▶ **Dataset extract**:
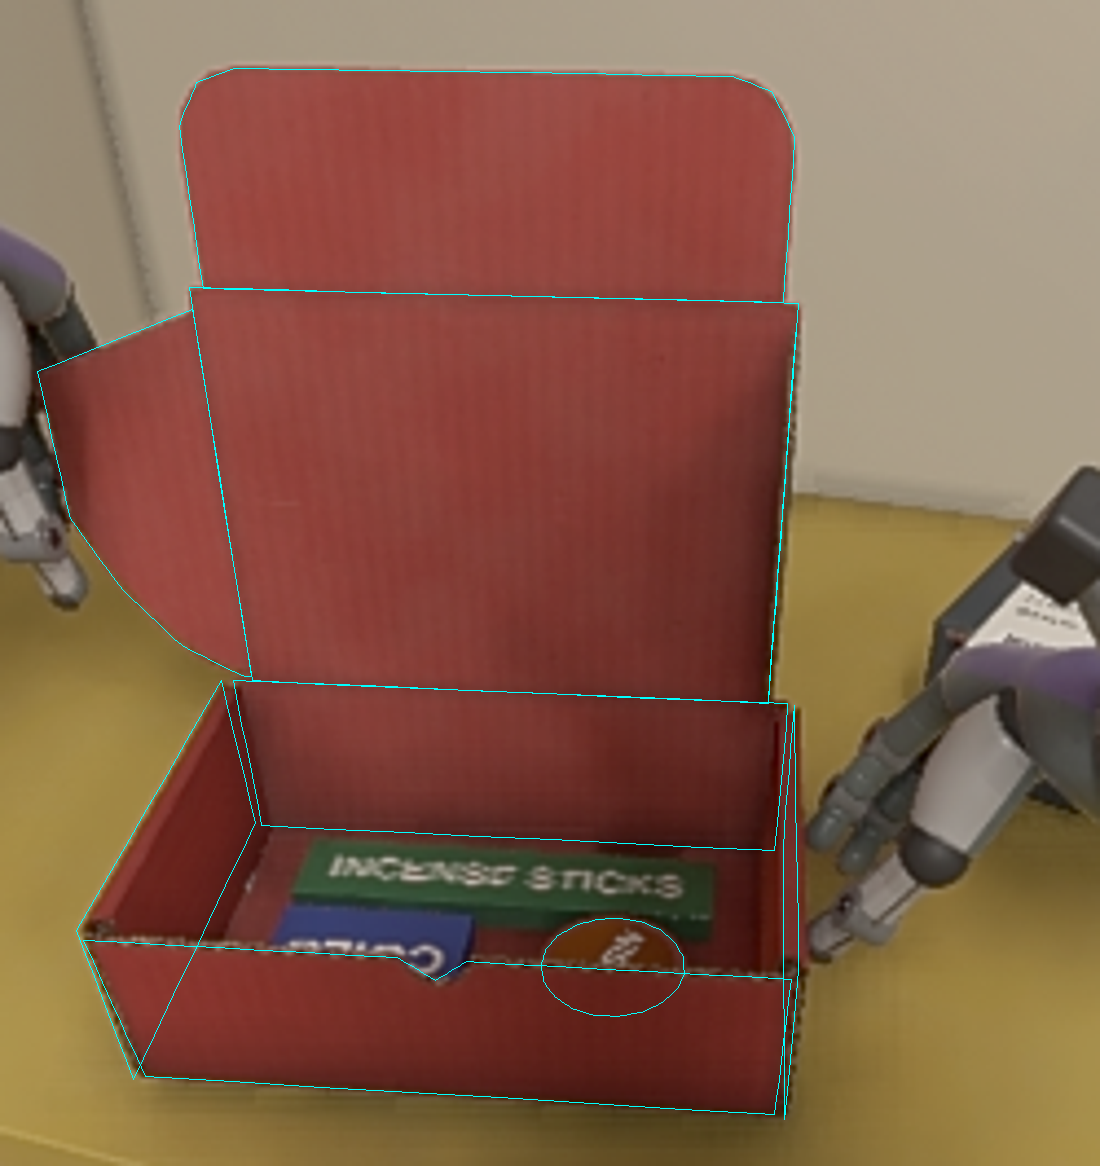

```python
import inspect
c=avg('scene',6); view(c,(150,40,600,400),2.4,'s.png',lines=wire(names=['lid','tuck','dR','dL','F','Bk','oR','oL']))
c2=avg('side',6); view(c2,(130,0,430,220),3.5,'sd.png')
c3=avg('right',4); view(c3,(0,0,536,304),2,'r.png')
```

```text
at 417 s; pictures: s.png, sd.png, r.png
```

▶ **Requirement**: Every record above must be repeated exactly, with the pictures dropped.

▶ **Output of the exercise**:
```python
import inspect
c=avg('scene',6); view(c,(150,40,600,400),2.4,'s.png',lines=wire(names=['lid','tuck','dR','dL','F','Bk','oR','oL']))
c2=avg('side',6); view(c2,(130,0,430,220),3.5,'sd.png')
c3=avg('right',4); view(c3,(0,0,536,304),2,'r.png')
```

```text
at 417 s; pictures: s.png, sd.png, r.png
```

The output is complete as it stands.